The bigger barrier often isn’t cost but rather the learning curve and workflow changes required. That said, solo practitioners avoiding malpractice claims through better deadline management or winning more clients through faster response times often see returns that dwarf the subscription cost.
Will these AI tools replace lawyers?
The current generation of legal AI augments as opposed to replaces attorney judgment. These systems excel at routine tasks like first-draft document generation, legal research, deadline tracking, and document classification.
They struggle with novel legal theories, complex strategic decisions, and the client relationship management that defines successful legal practice.
Firms using AI effectively report that junior attorneys spend less time on repetitive work and more time developing skills in client communication, negotiation, and strategic thinking. The technology shifts what lawyers do, not whether clients need lawyers.
How long does it take to see results after implementing these tools?
The timeline varies by tool and how you deploy it. Simple applications like deadline tracking with Docket AI or client intake with Converiqo can show results within days.
More complex implementations like training Harvey AI on your firm’s historical work product or integrating Alkali into your e-discovery workflow might take several weeks before you see full benefits.
Most firms report that the initial setup takes between a few days and two weeks, with productivity gains becoming obvious within the first month of regular use.
Do these tools work with existing legal software?
Integration capability has improved significantly as vendors recognize that law firms won’t abandon established practice management systems. Most tools now offer APIs or pre-built connectors for popular platforms like Clio, PracticePanther, Westlaw, Lexis, Microsoft 365, and Google Workspace.
Some operate as plugins that work directly within applications you already use, like Spellbook’s Microsoft Word integration.

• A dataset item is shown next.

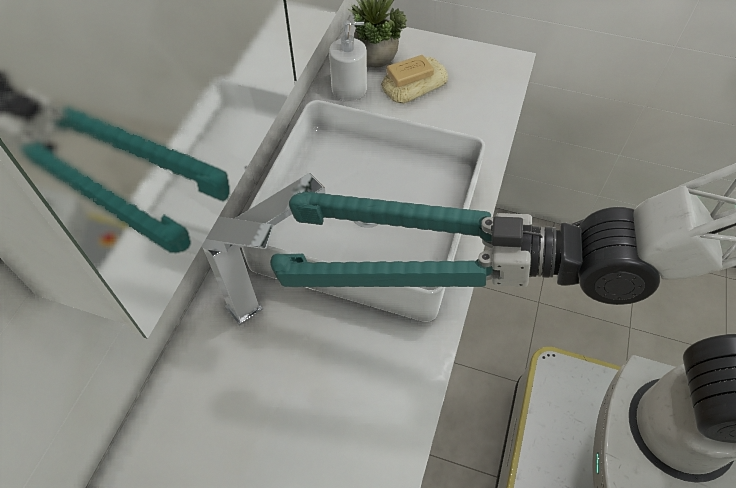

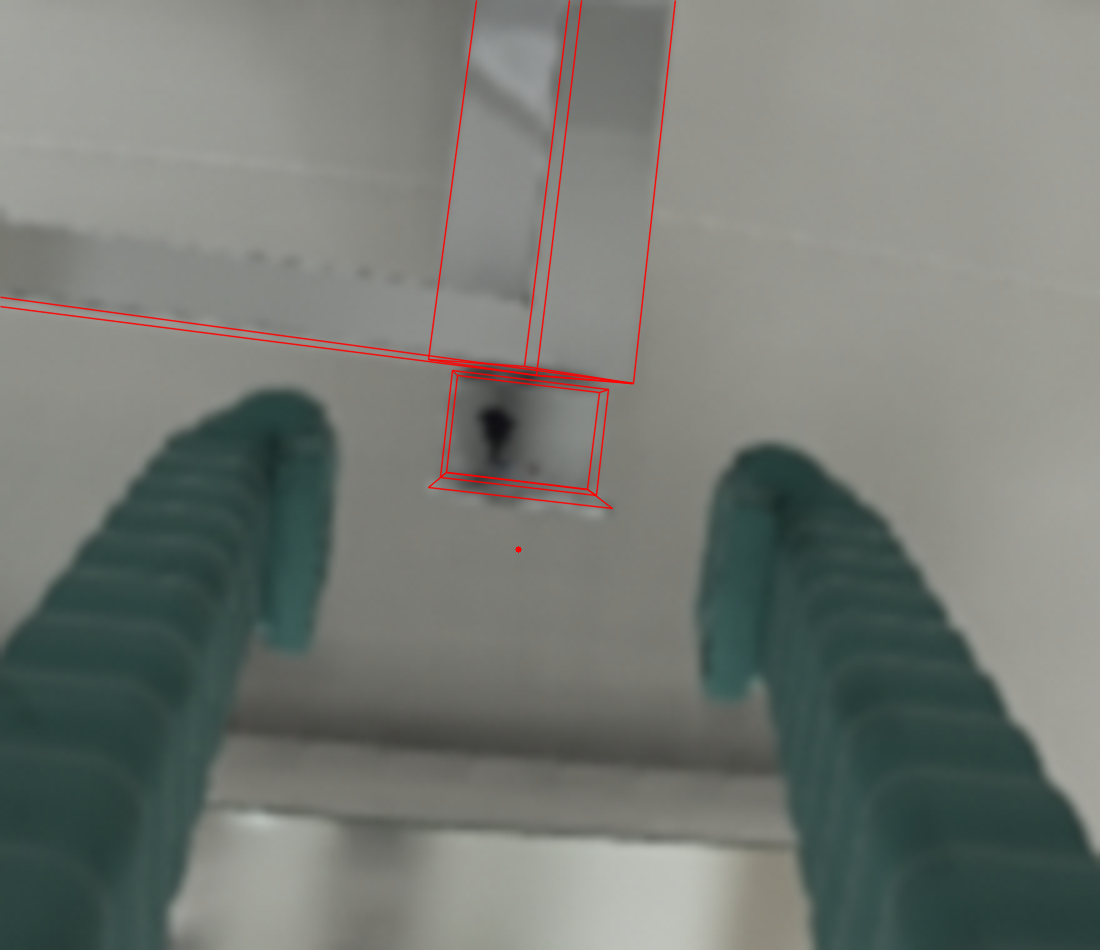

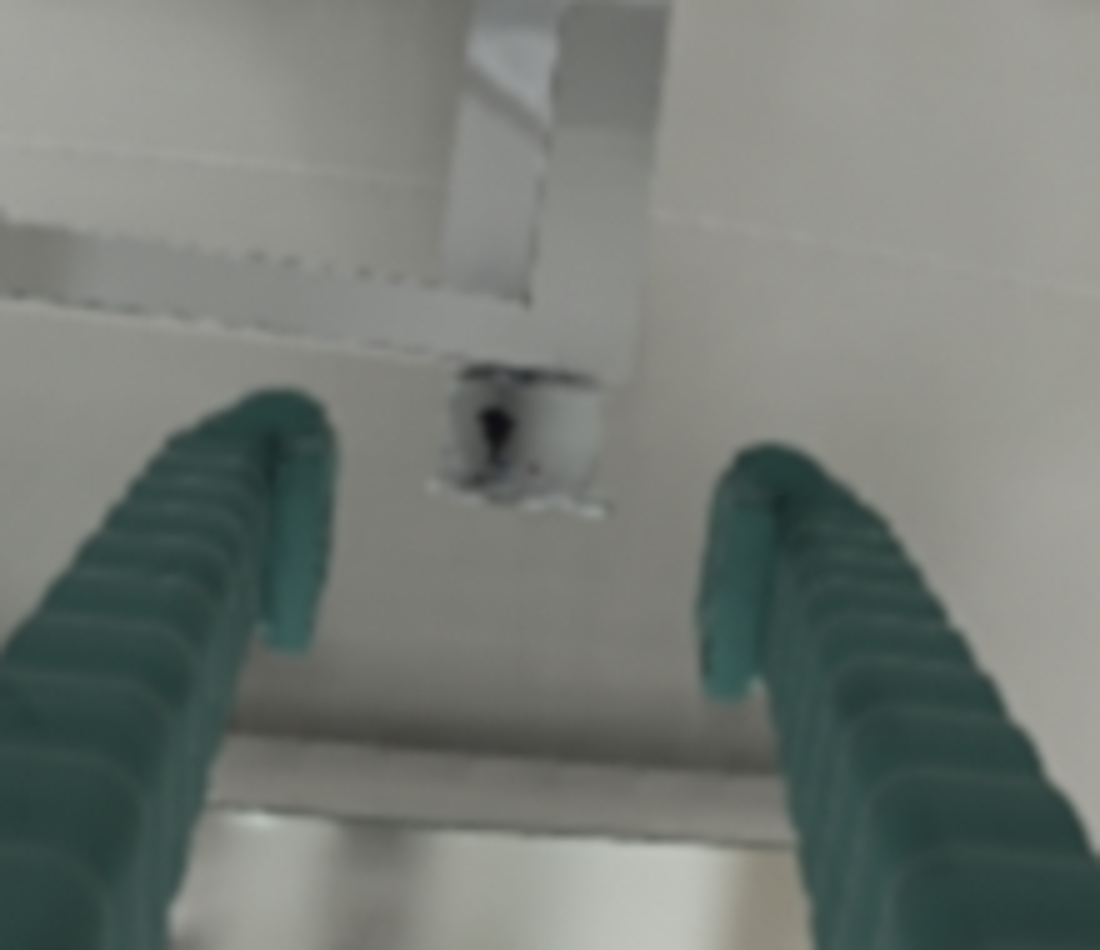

Before committing to a tool, verify that it combines with your current technology stack, and ask the vendor for references from firms using similar systems.
What happens if the AI makes a mistake or cites fake cases?
Early legal AI tools suffered from “hallucinations” where they would invent plausible-sounding but entirely fictional case citations. The current generation largely solves this problem by grounding outputs in verified legal databases like Westlaw or Lexis.
Tools like Thomson Reuters CoCounsel only cite actual cases from their comprehensive database.
That said, no AI system is infallible, which is why every tool emphasizes human review before filing or sending any AI-generated work product. Think of these systems as highly capable first-draft generators as opposed to finished work.
The attorney stays responsible for verifying accuracy, applying judgment, and ensuring the final product meets professional standards.